W środę (19.07) między popołudniem a późnymi godzinami nocnymi w pasie od północnych Włoch i Słowenii przez Chorwację i Serbię po Bośnię i Hercegowinę przeszły burze o rekordowej aktywności. Przyniosły nawet ponad 100 tysięcy wyładowań atmosferycznych, co jest fenomenem.
Na obszarze setek kilometrów spowodowały olbrzymie, miejscami katastrofalne, szkody materialne. To głównie uszkodzone i zniszczone budynki i samochody, połamane i powalone drzewa, podtopienia oraz masowe przerwy w dostawach prądu.

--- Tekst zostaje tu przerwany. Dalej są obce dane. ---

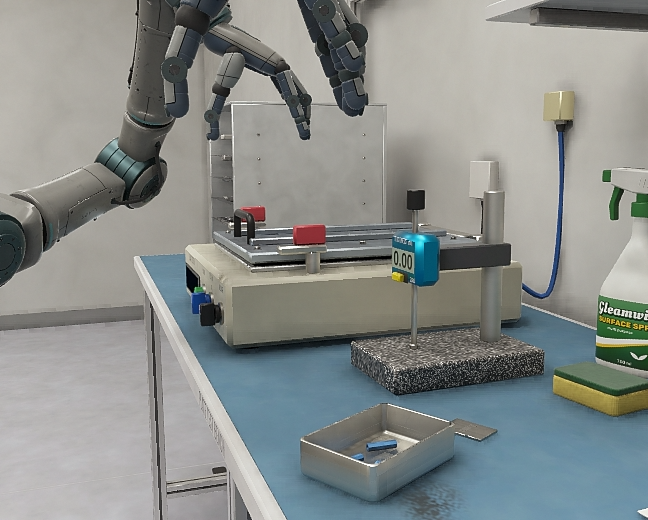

Największe nawałnice szczęśliwie ominęły znaczny obszar Dalmacji, gdzie najchętniej wypoczywają Polacy o tej porze roku. Mimo, że doszło do szkód, to jednak nie były one tak poważne jak w regionach położonych bardziej na północ.
W rejonie Zagrzebia odnotowano największą prędkość wiatru w dziejach pomiarów. Podczas przechodzenia wału szkwałowego poprzedzającego superkomórkę burzową, porywy dochodziły do nawet 180 kilometrów na godzinę. Niestety, zginęły co najmniej 4 osoby, a ponad 100 zostało rannych.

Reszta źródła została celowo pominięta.